I have outgrown THE OMEGA MAN. I haven’t outgrown the novel I AM LEGEND, which I recommend to anyone who will listen as a damn good read. I haven’t outgrown anything that I’ve read that Matheson wrote. And I’m glad that my earlier love of that film got me to pick up that novel.
I’ve found it most strongly with music. I loved Pink Floyd and Led Zeppelin when I was in high school, and even after, but…I’ve found now that I’ve heard them enough. I don’t dislike them, but if they come on the radio I may look for another station that has something else.
This may be more an artifact of music being more intrusive – I don’t stumble across the books I read at the same time while driving to work.

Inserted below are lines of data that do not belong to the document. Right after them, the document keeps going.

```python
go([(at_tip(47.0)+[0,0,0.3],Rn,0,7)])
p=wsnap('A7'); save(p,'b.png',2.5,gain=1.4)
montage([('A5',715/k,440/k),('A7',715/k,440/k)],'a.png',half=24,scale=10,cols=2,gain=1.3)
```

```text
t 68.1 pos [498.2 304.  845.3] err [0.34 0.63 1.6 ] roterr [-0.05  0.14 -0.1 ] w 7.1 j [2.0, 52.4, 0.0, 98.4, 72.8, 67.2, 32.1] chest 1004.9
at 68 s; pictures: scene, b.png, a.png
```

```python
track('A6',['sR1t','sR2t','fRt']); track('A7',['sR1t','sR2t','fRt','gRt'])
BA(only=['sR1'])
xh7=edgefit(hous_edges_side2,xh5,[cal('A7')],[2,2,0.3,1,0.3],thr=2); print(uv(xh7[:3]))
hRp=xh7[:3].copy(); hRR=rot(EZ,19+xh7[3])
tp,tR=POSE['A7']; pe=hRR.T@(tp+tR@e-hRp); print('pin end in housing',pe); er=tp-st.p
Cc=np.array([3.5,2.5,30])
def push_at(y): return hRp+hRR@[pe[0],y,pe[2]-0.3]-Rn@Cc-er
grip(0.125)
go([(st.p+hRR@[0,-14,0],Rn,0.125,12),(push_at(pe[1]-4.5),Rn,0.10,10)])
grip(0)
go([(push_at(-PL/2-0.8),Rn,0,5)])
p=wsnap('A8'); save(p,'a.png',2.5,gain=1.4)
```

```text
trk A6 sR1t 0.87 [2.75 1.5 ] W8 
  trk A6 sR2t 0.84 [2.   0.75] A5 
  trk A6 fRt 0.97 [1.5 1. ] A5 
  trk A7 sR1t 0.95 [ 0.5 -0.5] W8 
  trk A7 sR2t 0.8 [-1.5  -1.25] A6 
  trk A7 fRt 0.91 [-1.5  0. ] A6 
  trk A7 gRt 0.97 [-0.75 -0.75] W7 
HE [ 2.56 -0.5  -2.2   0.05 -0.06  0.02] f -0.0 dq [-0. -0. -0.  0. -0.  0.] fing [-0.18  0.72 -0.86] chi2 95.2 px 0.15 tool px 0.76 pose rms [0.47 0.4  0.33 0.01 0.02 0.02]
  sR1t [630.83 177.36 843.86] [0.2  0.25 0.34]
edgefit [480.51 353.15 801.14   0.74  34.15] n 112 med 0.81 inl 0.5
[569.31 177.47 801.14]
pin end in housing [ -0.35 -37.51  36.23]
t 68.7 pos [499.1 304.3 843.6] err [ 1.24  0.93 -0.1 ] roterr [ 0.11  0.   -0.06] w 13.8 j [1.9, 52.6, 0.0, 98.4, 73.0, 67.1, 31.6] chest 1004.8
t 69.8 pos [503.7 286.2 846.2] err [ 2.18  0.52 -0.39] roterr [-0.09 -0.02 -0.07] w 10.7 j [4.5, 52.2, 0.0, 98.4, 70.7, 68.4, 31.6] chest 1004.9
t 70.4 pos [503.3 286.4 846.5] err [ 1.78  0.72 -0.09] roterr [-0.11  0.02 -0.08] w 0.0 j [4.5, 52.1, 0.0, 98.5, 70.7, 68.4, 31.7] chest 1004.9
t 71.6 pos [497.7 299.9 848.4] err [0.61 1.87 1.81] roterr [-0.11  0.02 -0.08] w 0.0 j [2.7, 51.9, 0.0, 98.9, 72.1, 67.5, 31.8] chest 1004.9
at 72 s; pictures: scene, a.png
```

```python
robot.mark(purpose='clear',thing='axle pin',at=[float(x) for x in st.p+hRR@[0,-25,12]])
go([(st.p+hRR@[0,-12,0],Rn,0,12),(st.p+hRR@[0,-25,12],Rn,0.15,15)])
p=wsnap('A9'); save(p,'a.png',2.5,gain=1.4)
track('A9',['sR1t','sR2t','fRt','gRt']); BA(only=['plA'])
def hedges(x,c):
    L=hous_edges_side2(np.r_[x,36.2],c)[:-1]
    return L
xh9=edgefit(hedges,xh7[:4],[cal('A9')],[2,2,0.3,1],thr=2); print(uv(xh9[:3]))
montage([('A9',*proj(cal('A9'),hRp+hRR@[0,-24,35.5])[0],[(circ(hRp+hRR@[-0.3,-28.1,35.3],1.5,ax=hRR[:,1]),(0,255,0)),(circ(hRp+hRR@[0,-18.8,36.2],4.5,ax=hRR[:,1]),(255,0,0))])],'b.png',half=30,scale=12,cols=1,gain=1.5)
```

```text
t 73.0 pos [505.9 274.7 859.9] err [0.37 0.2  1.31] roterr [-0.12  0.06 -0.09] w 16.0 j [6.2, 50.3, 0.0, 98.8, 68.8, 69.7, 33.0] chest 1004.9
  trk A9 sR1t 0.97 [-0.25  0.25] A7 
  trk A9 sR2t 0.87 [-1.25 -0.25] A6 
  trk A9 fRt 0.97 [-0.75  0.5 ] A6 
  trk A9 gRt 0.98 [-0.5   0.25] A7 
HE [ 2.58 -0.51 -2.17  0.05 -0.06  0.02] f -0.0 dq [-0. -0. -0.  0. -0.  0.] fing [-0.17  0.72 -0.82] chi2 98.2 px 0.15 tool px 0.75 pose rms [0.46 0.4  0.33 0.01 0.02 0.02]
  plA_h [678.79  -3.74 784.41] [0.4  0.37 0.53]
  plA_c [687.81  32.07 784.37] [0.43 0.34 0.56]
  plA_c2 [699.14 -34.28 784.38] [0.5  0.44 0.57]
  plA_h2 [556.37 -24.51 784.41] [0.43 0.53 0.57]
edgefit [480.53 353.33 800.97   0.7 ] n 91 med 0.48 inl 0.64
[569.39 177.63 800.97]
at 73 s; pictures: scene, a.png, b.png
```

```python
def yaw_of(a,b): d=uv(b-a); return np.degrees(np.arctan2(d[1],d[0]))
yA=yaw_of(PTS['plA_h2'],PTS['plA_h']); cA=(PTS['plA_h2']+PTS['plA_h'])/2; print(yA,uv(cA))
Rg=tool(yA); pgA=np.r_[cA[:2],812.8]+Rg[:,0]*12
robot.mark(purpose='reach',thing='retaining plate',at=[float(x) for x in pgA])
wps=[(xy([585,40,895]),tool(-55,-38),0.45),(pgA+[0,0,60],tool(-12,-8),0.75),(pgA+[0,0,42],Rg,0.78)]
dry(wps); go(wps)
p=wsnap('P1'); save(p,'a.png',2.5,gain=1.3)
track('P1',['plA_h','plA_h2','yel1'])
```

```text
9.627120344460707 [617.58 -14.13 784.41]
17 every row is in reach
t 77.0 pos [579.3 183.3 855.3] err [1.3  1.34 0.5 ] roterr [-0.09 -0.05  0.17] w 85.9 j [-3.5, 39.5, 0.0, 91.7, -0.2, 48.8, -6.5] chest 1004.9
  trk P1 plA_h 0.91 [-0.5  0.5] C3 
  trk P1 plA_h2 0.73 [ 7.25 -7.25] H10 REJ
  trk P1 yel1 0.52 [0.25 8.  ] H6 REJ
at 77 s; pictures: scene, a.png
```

Nice one. So true. I wouldn’t want to revisit 15 year old me, though that was the year I saw the Beatles at Carnegie Hall on their first U.S. visit (yes, I’m old) and I still listen to them, though not the way I did in 1964.
But no, I couldn’t watch The Man From U.N.C.L.E. today.
I wouldn’t go out of my way to re-read Heinlein or Asimov today, although I read everything they wrote in my teenage years. I do reread Ray Bradbury, especially Dandelion Wine. The book changes as I do — sometimes quite astonishingly so. One scene, where an elderly lady befriends a young girl who doesn’t believe the lady was ever a girl herself, ends with the lady burning everything she had from her childhood and settling into the role of old lady. Never again will she try to convince the young she was ever young. I was horrified at the scene when I was a teenager. (All those toys and pictures into the flames!) Now I understand both the motive to try and explain “I was young, too” and the motive to burn everything up and settle into the now in my last years on earth. The book grew up as I did. Powerful reading.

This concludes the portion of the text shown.